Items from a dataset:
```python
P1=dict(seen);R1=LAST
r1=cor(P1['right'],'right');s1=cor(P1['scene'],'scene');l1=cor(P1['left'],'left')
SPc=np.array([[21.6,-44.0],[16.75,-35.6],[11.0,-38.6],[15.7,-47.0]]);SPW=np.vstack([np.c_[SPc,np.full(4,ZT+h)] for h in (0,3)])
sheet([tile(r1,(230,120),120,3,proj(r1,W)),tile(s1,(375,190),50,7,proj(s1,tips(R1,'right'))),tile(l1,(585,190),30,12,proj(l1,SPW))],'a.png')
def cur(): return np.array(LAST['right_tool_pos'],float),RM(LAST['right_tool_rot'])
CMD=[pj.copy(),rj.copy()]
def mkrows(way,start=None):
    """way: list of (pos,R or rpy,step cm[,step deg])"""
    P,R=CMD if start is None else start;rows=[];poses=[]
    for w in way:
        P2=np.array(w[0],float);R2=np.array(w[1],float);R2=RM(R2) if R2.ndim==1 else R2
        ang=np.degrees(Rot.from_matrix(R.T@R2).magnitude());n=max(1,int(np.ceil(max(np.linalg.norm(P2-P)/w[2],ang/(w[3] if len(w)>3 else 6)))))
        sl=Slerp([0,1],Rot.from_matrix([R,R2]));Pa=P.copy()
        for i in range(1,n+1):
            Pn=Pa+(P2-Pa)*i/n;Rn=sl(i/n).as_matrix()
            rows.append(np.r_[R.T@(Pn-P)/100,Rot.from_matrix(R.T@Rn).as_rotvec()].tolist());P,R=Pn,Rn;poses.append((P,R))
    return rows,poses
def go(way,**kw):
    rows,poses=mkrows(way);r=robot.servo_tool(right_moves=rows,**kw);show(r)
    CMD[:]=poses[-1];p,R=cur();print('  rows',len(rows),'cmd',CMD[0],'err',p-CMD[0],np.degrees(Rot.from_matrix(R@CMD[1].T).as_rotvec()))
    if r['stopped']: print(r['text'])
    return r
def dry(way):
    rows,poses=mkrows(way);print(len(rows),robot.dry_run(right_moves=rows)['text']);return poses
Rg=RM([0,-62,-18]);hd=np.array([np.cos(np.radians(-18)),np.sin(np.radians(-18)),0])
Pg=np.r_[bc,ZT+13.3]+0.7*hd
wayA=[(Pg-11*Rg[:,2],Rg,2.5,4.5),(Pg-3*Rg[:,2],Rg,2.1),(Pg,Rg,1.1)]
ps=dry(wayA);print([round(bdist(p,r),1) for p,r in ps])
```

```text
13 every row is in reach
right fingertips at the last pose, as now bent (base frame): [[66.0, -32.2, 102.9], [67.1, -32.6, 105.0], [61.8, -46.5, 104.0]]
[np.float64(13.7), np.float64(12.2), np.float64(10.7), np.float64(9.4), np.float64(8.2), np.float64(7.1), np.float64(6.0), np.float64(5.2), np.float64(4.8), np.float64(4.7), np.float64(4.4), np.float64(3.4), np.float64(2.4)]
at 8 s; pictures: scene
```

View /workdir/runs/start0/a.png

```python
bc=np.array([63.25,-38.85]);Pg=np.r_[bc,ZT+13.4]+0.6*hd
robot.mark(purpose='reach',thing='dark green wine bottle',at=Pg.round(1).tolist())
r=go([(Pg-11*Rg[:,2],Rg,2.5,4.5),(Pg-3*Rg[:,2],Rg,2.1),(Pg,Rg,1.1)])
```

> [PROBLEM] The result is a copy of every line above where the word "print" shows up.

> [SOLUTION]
    CMD[:]=poses[-1];p,R=cur();print('  rows',len(rows),'cmd',CMD[0],'err',p-CMD[0],np.degrees(Rot.from_matrix(R@CMD[1].T).as_rotvec()))
    if r['stopped']: print(r['text'])
    rows,poses=mkrows(way);print(len(rows),robot.dry_run(right_moves=rows)['text']);return poses
ps=dry(wayA);print([round(bdist(p,r),1) for p,r in ps])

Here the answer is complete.